Killer Frequency Review: Spinning Records and Solving Crimes

The killer better be scared, there's a DJ on the case.

Killer Frequency is a first-person horror survival game developed and published by Team17. In the game, you play as a big-wig DJ stuck in a small town that must solve a murder mystery while spinning beats in an 80s cell-shaded aesthetic.

When I first saw the first few minutes of gameplay footage for Killer Frequency, my interest was immediately piqued. A murder mystery narrative game where you also get to spin records? It sounded like a blast. While I can’t sit here and say it’s the best indie I’ve played in 2023, I can say it’s a pretty innovative and entertaining ride, minus a few bumps along the way. 

Great Artwork, Cool Vibes, Outstanding Voice Acting

In Killer Frequency, you play former big-wig DJ extraordinaire Forrest Nash, who just recently moved to the small town of Gallows Creek. Nash’s voice actor, Josh Cowdery (Dead Island 2LEGO Star Wars: The Skywalker Saga), does an excellent job of embodying the fish-out-of-water storyline presented in the game. 

Without spoiling the story too much, this is a big fish in a small pond sort of scenario, where the only available police force and 911 operators are out of commission, forcing Nash to take over as the resident peacekeeper and problem solver to the small town’s citizens. 

This somewhat convoluted and strange premise drives the rest of the narrative, as Nash and his assistant, Peggy, must help callers through increasingly dangerous scenarios to avoid the resident serial killer, the Whistling Man. 

Killer Frequency DJ Booth

Peggy Weaver, voiced by Naomi Mcdonald (Elden RingThe Witcher 3), does a great job as your DJ assistant and right-hand gal who walks you through the game’s mechanics and narrative as you unravel the mystery of the Whistling Man. The relationship that forms between DJ and the assistant comes off as pretty natural, and it feels like the two actors riffed off each other’s performances. 

The game’s humor, aesthetic, and gameplay loop are a fun & unique take on the puzzle genre. 

This is accompanied by a pretty banging 80s soundtrack, with records strewn across the studio for you to find and unlock. Though it feels like a somewhat limited library of tracks, there’s enough variety to keep the DJ part of the game interesting. I’d be lying if I wasn’t trying to get that perfect transition, even though literally no one would care other than me. It certainly serves the setting and transports you back a few decades. And this is all wrapped up in a pretty cool cell-shaded look that definitely lends itself to the spirit of the game.

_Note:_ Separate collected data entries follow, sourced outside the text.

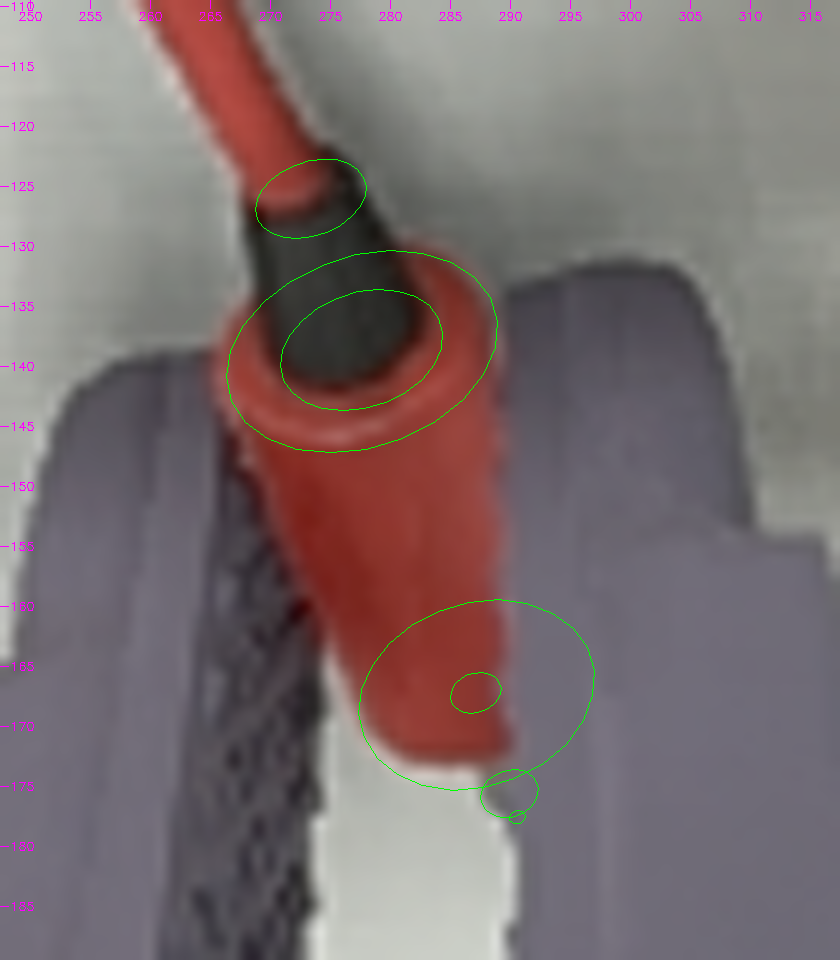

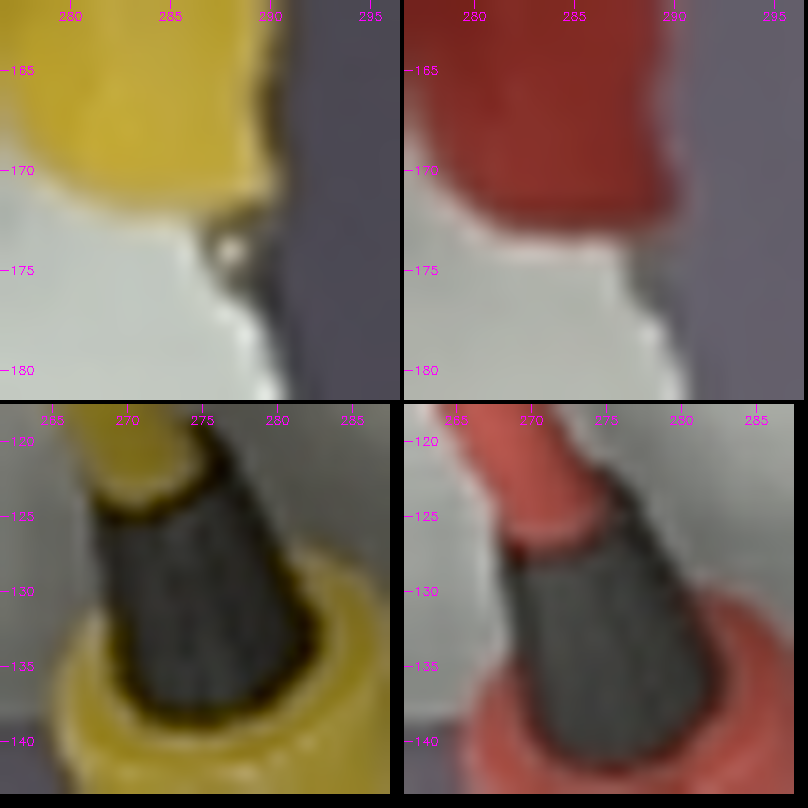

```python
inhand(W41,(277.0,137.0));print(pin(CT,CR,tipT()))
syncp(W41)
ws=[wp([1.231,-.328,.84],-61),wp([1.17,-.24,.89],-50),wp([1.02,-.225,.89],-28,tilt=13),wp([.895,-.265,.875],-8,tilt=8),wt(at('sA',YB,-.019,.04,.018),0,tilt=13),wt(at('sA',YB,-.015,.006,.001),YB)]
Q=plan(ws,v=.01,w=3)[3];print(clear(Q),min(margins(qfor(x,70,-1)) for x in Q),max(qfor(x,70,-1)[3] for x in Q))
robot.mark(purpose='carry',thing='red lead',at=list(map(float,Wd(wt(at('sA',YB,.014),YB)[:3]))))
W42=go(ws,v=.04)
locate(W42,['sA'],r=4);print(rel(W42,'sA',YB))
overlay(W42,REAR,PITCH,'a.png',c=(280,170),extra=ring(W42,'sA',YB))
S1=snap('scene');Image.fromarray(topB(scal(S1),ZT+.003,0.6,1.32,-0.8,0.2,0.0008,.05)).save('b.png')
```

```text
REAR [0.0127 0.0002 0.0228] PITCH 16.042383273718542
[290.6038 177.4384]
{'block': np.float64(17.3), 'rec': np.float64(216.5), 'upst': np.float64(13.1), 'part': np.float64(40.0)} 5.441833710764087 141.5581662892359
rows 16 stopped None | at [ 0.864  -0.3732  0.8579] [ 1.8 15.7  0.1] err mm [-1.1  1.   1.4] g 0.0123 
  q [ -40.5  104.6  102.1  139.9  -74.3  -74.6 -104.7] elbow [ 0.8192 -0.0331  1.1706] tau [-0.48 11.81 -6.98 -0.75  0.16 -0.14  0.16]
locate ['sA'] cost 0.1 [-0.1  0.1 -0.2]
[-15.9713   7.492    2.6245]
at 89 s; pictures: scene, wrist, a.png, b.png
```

The Narrative Can Feel Plodding 

No, it’s not because Ponty’s Pizza calls for the fifth time in a row to prank you. One of the biggest downsides of Killer Frequency also lies in one of the game’s core concepts. As a disc jockey, it’s your job to stand in a stationary place and spin records all night. And while there are portions of the game that send you exploring, these don’t really make up for the fact you’ll be spending 75% of your time at your DJ booth and another 25% spent in a dank basement. 

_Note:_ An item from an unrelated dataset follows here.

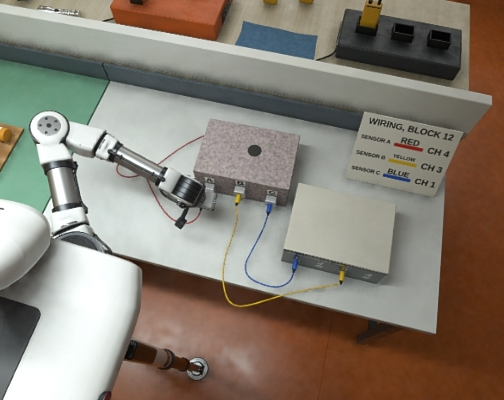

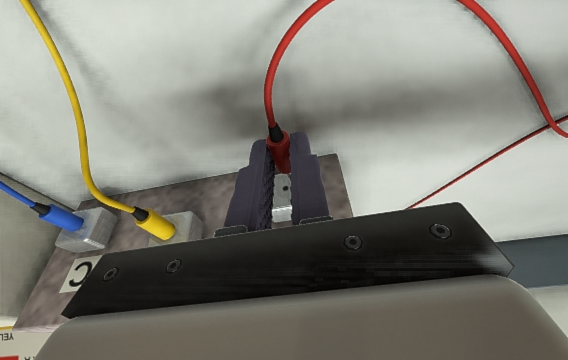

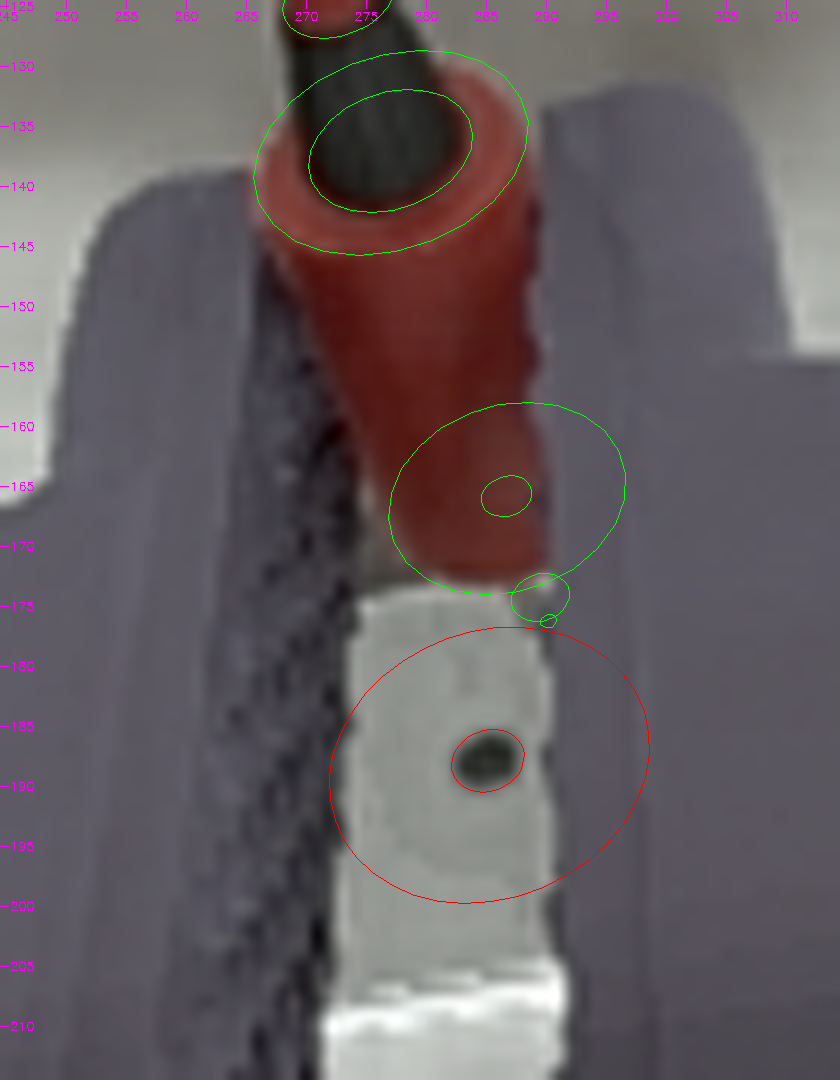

This can sometimes cause the pacing to feel a bit stunted, and while the dialogue writers and voice actors did an amazing job, it’s still hard to stay entertained, especially in a world of constant digital stimuli.

Since everything is presented via voice and text, some of the faceless characters you’ll save along the way lose that feeling of connection since you never actually meet or see them in person. If you get easily absorbed into mystery narratives, this might not be a problem for you. But if you’re the type to be texting, watching a YouTube video, and playing a game at the same time — the title may struggle to hold your attention through its 6-7 hour playtime. 

There are Great, New Ideas in the Title

There are parts of the game that I wish came much, much sooner. At one point, players can use an old-school detective board to collect clues. However, it comes near the game’s final act, and it feels like a missed opportunity to use the mechanic earlier in the game. Sure, I get it — they need to ease you into the role, but really, I wouldn’t have minded if they made up some weird excuse for it to be there earlier in the game.

Killer Frequency Detective Board

There are also a few sections of the game that feel pretty confounding or random — like a section where you need to use a map but don’t actually have any written clues, so you need to pay close attention to the narrative. This would be great, except it’s the only section like this, so it threw me for a loop, and I just randomly selected options to get past it. 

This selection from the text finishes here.